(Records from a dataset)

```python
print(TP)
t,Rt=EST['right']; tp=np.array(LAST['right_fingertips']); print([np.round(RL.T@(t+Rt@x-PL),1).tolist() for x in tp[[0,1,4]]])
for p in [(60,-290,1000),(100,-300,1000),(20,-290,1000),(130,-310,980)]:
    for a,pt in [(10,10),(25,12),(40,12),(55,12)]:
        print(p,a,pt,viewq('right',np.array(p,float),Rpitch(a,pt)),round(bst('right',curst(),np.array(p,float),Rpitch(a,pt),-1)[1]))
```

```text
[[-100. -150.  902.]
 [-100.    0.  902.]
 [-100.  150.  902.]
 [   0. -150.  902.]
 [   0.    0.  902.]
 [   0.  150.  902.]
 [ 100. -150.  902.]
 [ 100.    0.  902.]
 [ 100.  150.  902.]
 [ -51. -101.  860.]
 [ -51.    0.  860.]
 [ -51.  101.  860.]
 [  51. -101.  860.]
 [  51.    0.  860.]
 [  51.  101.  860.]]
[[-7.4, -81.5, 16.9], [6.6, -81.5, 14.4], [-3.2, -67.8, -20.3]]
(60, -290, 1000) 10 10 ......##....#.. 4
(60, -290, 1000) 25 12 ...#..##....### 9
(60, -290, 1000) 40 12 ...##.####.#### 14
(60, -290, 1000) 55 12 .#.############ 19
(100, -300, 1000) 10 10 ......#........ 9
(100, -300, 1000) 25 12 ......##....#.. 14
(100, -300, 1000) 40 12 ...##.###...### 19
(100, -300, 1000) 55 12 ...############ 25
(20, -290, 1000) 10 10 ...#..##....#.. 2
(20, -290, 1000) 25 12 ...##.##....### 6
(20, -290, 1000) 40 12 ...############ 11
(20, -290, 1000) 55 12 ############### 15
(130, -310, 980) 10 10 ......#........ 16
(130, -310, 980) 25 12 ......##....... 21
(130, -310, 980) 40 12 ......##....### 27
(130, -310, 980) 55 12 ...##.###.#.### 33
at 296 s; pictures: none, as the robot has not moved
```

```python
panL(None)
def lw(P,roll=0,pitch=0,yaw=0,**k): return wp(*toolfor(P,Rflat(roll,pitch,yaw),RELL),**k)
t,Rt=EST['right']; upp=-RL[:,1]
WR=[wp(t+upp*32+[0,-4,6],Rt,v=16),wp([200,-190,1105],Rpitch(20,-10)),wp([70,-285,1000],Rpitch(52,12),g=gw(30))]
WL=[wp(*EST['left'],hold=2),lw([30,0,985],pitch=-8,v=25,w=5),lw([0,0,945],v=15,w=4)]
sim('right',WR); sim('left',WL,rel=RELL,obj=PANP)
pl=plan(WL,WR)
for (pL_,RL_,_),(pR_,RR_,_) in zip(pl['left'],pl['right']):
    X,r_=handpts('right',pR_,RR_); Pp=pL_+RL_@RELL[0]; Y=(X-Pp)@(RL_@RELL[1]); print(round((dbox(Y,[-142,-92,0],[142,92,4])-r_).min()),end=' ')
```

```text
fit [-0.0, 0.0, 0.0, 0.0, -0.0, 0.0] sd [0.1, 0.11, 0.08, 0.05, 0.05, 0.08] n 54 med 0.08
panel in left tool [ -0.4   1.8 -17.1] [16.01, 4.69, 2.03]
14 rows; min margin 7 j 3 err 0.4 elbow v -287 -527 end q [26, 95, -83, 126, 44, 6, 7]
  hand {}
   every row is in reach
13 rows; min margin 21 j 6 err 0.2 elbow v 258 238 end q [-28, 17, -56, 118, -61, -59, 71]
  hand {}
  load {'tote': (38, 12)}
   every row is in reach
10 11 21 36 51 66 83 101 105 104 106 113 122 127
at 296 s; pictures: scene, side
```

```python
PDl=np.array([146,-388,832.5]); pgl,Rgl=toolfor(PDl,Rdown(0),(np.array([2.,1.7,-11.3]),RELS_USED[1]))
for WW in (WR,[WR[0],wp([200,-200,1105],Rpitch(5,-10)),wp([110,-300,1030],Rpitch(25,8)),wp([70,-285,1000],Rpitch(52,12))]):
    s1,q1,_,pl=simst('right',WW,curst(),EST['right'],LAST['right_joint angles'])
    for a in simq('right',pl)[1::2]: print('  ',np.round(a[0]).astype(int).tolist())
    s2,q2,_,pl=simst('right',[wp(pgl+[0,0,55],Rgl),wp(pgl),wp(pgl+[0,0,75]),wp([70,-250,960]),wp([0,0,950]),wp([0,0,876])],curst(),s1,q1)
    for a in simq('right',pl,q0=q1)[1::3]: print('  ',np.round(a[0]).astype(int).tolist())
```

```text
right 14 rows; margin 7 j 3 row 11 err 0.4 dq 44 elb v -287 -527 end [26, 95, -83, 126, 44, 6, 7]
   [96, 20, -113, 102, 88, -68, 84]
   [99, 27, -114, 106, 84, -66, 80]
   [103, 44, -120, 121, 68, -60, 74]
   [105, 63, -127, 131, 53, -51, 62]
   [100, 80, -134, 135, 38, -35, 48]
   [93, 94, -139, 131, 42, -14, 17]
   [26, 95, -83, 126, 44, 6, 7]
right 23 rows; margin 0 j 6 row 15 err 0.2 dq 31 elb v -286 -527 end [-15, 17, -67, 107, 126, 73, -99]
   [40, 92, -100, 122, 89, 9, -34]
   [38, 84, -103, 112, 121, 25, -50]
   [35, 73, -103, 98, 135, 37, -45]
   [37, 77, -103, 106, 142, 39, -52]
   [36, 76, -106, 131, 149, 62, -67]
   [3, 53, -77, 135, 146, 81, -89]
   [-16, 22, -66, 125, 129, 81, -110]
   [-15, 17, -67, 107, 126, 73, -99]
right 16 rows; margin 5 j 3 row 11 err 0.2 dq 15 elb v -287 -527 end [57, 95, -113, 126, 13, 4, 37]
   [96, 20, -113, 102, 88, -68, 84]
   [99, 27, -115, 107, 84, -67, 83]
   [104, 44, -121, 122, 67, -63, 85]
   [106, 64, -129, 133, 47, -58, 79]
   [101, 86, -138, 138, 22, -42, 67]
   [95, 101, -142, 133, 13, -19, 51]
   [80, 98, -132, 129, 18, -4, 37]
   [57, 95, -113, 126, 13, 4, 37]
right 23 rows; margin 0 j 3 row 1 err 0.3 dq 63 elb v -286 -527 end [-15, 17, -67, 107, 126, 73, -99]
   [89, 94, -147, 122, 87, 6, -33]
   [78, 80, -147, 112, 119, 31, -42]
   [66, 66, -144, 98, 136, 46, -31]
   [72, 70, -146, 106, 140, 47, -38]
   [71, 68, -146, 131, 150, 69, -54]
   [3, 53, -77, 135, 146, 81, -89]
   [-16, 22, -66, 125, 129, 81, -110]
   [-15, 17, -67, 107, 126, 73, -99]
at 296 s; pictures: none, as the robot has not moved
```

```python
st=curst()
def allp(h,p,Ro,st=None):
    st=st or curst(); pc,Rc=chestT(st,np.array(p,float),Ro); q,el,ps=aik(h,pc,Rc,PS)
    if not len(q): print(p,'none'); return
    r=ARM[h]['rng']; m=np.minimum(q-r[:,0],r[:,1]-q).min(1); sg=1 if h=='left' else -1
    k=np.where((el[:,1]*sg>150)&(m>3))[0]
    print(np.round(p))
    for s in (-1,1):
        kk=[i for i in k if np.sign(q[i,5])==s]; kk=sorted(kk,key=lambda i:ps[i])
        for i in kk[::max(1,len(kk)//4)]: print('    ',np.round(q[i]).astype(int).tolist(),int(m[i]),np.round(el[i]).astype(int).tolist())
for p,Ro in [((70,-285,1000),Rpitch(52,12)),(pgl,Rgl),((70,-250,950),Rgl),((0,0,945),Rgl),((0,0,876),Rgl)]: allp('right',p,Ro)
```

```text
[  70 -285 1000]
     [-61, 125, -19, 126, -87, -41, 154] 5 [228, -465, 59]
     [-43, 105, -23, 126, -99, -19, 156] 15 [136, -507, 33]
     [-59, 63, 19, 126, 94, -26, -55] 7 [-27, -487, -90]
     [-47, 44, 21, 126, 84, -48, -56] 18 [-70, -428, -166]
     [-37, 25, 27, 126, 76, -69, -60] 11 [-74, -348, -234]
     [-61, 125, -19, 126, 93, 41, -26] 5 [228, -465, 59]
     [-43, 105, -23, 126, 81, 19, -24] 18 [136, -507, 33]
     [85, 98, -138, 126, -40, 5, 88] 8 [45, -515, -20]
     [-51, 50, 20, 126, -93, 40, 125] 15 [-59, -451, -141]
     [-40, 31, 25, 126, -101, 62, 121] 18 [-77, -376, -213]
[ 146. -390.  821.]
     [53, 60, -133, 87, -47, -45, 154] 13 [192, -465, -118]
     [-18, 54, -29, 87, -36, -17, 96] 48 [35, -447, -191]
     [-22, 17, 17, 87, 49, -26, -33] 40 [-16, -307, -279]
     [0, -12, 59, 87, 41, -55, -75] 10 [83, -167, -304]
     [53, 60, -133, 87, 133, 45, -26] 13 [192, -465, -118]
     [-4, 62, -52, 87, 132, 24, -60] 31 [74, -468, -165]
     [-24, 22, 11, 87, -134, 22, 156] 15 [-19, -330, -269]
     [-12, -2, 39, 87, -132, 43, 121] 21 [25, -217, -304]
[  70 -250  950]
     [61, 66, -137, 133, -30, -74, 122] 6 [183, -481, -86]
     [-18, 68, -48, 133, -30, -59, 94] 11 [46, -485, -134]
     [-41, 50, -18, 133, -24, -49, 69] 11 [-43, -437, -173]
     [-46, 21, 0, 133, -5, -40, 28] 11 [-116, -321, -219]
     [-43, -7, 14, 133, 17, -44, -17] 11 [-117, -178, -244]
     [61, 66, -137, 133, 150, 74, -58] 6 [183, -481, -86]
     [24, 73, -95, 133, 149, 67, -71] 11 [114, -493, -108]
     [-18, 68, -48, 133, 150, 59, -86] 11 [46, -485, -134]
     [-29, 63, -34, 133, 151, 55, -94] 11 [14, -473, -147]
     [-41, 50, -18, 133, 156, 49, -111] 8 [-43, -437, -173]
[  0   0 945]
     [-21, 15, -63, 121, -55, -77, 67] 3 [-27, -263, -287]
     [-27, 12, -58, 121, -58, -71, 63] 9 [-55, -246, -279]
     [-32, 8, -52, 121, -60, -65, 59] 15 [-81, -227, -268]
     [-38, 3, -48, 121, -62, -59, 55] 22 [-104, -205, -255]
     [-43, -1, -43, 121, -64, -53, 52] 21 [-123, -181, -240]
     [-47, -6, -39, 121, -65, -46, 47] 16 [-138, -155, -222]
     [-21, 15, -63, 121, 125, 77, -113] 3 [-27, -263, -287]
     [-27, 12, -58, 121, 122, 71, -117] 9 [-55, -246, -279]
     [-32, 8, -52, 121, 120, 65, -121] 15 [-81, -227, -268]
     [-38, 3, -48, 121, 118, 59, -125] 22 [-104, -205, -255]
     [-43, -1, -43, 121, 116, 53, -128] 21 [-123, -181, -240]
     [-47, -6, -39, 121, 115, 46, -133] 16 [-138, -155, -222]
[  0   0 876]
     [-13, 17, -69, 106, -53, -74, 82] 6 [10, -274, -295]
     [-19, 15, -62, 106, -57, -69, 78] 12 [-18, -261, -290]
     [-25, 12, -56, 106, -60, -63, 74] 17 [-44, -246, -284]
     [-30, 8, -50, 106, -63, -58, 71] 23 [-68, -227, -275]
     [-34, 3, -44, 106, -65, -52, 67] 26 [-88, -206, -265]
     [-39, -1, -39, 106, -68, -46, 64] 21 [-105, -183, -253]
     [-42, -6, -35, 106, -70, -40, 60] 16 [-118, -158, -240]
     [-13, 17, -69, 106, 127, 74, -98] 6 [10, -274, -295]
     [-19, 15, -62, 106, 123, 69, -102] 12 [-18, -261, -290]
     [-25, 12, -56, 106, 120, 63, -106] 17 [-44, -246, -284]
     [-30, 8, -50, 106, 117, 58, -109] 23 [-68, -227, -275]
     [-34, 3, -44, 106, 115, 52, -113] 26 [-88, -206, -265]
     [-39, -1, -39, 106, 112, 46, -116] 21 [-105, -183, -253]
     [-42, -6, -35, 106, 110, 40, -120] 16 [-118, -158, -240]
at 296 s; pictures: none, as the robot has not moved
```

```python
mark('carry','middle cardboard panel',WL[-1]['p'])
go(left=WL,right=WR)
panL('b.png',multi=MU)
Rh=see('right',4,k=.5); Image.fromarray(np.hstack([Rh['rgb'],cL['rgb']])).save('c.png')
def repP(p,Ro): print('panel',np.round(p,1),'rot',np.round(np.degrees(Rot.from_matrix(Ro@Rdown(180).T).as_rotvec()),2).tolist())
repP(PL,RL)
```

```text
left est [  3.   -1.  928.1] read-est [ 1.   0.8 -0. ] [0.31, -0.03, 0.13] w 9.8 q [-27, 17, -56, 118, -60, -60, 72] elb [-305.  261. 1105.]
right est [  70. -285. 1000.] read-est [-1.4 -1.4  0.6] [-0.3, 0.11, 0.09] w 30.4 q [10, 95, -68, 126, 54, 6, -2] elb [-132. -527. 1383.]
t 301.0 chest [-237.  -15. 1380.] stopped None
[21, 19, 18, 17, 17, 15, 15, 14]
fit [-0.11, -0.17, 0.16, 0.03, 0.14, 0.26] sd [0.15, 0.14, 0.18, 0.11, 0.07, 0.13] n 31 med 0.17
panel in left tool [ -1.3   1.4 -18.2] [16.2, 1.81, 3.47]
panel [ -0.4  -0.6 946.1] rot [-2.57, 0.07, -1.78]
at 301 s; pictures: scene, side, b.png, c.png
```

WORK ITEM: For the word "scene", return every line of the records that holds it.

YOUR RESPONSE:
at 296 s; pictures: scene, side
at 301 s; pictures: scene, side, b.png, c.png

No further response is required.